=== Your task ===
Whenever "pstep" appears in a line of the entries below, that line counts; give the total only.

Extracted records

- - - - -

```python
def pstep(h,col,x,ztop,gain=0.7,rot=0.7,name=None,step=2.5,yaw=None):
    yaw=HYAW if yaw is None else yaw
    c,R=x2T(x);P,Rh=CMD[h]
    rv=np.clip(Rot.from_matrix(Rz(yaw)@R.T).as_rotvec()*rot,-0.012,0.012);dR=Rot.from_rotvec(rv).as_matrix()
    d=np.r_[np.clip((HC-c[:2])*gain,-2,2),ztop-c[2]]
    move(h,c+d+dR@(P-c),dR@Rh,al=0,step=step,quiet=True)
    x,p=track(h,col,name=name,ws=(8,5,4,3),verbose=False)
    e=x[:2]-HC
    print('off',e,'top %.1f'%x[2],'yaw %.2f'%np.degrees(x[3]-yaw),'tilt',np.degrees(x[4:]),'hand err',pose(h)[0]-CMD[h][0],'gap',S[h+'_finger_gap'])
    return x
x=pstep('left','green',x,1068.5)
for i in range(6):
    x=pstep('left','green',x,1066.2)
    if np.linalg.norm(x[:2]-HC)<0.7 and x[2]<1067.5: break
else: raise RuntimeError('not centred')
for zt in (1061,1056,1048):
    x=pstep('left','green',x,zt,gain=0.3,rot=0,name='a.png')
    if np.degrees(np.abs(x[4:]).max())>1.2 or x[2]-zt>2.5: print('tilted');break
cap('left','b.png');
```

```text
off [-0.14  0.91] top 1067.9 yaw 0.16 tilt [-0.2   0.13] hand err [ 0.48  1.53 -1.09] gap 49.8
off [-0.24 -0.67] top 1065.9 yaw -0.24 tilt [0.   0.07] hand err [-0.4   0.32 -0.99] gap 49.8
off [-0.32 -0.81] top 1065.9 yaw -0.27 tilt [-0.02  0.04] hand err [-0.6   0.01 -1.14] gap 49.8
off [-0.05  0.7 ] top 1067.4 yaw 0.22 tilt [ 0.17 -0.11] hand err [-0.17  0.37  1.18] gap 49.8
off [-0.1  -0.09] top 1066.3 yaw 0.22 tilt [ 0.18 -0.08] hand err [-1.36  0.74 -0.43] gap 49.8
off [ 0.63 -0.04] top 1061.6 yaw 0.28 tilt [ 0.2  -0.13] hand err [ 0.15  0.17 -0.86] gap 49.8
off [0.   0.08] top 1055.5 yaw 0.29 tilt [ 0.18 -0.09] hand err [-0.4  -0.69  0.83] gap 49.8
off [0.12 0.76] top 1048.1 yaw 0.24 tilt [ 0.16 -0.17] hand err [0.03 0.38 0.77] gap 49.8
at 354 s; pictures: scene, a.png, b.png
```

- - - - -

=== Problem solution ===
4